Curran and his immediate predecessor, former acting Director Ron Rowe, had also tried to help stanch the talent drain the agency has experienced over the last several years, which has only accelerated in the wake of the campaign and the assassination attempts. Large numbers of senior agents in recent months have decided to retire or transfer to other agencies, with the Drug Enforcement Agency picking up large numbers of former USSS agents, sources tell RCP.

Efforts to replenish the ranks with new recruits by using signing and retention bonuses have had mixed results, with the agency forced to lower its educational and physical standards to replenish the diminished ranks, according to several sources in the Secret Service community.

In recent years, the Secret Service usually required at least a bachelor’s degree to become an agent; now an estimated 30% of recently accepted applicants lack one, according to multiple agency sources. In comparison, the FBI still requires an undergraduate degree to become an agent.

One recent class of recruits lost eight people of 24, a source told RCP, calling it “a very high loss but one that has been typical” over the last year.

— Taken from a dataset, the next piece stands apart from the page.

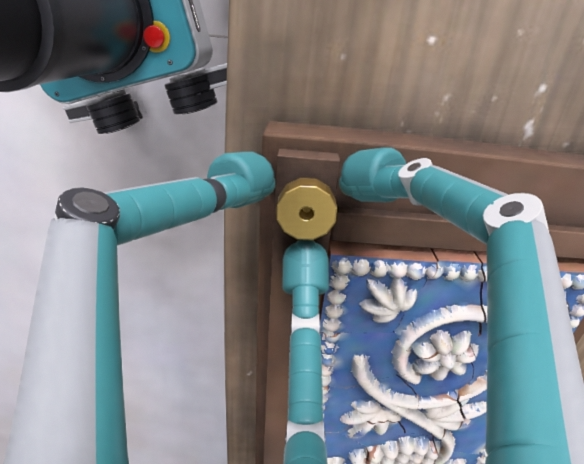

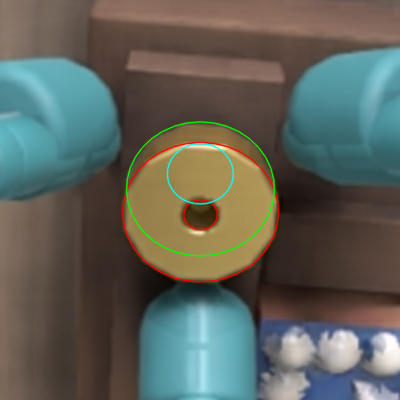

Some washed out of the training, while others transferred to different federal agencies.

“The bar is so low [for hiring], it’s almost like the agency is begging for a tragedy to happen again,” one source asserted, noting that the agency lacks a mental health assessment in its hiring process and some obese applicants have been hired and allowed to pass the physical training even though they don’t meet previous standards.

The Secret Service didn’t respond to RCP’s recruitment and retention questions.

A source familiar with the agency’s policies said Curran has nixed a major DEI priority under the previous administration’s leadership. Former Secret Service Director Kimberly Cheatle, who was forced to resign after the Butler assassination attempt, has signed the “30×30” pledge, a national law enforcement program aimed at hiring 30% women agents or officers by 2030.

The agency, however, also didn’t respond to questions about the status of the dozens of agency employees previously assigned to DEI programs who were put on administrative leave earlier this year under Trump’s executive order banning those initiatives. It also declined to say whether DEI priorities still factor into hiring and promotion decisions.

In late May, two female Secret Service agents were suspended after RCP obtained a video of them fighting in front of former President Obama’s D.C. residence, just the latest in a series of incidents raising questions about the agency’s DEI priorities.